今回もビジネスでよく使われている語を取り上げます。

[49] グローバル

「グローバル・スタンダード」とは、本来技術分野における国際工業規格・国際会計基準など、準拠すべき枠組みとして国際的に一定の拘束力を持つ標準、規格、規則を示す語です。経営のやり方に「地球規模の標準」はないので、我々が使っている「グローバル・スタンダード」は「和製英語」の範疇に入るでしょう。「二十世紀梨」を世界に売り込む試みを扱ったNHKの地方放送では「世界基準」という言葉を使っていました。

「グローバル(global)」は「globe(球、地球、地球儀)」の形容詞で「球状の」「全世界の」の意です。「take a global view of the energy crisis」は「エネルギー危機について地球的視野で考える」の意になります。

野球で使う「グローブ」は「glove(グラブ)」です。

[50] コーポレーション

「コーポレーション(corporation)」は「法人、社団法人」「有限会社、株式会社」等「法人登記」をした団体ならば非営利団体にも使えます。日米の文化交流を目的に設立された「一般社団法人 日米協会」なるものがありますが、英文名称は「The America-Japan Society, Inc.」です。「Inc.」は「incorporated」の略で「法人化された」の意です。著者もアメリカ滞在中に何回かその行事に参加したことがあります。

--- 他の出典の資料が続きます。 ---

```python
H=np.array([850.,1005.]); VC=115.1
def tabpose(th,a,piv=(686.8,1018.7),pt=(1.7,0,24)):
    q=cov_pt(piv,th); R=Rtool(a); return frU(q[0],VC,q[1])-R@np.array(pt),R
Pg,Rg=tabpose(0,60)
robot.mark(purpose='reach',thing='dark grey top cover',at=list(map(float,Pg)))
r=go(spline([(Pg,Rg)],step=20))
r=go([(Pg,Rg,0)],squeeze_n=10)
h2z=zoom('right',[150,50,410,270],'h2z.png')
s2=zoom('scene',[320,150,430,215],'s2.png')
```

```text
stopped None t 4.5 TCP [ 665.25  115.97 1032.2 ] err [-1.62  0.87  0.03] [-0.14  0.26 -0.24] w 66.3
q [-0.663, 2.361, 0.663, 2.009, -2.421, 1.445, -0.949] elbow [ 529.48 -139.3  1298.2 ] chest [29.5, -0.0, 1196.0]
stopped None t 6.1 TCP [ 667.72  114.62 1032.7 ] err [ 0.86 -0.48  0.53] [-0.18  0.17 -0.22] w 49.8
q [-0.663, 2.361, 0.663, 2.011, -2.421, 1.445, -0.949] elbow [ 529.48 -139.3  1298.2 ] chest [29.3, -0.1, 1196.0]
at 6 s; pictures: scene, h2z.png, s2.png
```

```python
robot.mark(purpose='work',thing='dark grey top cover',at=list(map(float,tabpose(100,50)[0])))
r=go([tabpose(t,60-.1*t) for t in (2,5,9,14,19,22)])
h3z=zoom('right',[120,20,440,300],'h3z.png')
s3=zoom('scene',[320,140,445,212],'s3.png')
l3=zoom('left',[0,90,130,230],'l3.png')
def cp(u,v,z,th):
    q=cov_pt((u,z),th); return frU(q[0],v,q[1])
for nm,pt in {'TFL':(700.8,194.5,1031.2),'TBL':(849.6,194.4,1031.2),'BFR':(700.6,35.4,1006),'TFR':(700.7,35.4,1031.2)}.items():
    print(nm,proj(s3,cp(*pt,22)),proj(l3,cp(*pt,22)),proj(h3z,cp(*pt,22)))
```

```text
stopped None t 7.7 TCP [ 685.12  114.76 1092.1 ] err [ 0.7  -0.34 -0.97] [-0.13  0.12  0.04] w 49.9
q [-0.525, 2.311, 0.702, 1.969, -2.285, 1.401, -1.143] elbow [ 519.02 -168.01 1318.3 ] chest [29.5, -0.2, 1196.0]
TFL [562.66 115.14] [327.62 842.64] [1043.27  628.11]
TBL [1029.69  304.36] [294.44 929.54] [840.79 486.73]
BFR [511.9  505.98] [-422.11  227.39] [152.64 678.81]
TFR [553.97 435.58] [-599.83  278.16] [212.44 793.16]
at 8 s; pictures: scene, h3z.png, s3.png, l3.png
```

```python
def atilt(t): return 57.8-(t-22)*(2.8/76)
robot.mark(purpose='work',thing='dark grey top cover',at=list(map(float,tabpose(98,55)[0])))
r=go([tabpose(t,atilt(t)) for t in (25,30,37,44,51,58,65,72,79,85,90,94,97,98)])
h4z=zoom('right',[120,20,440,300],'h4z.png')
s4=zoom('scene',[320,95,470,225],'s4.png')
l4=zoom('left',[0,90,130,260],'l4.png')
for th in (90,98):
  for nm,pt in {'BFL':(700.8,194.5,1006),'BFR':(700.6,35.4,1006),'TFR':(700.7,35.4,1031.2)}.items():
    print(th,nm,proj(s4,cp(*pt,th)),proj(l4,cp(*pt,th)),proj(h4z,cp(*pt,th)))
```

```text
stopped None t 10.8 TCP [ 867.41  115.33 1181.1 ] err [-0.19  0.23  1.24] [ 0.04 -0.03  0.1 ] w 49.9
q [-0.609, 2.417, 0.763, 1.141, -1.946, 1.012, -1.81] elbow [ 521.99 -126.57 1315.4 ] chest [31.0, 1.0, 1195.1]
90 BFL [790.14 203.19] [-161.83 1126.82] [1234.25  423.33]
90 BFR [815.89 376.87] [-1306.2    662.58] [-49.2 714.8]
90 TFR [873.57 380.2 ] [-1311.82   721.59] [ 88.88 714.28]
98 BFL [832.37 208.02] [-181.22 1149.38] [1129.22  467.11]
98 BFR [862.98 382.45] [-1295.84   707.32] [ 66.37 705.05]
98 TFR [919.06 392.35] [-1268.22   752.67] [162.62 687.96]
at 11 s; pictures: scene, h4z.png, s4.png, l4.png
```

「corporation tax」は「法人税」の意。

「the British Broadcasting Corporation」は「BBC」として知られる「英国放送協会」です。NHKは「Japan Broadcasting Corporation」。

「X株式会社」を「X Co., Ltd.」と表記する場合がありますが、この「Ltd.」は「limited」の略ですが、何が「限られているか」と言えば、責任が投資した株を上限としてそれ以上は責任がないということです。株主は、その会社が負債を抱えて倒産したとしても、最大のリスクは株価がゼロになるだけで、それ以上の負担を求められることはありません。

よく似た語に「cooperation」がありますが、これは「協力(すること)、協同」「協同組合」の意です。「co-op」で知られる「生活組合」を意味することもあります。「co-ed」は「男女共学」。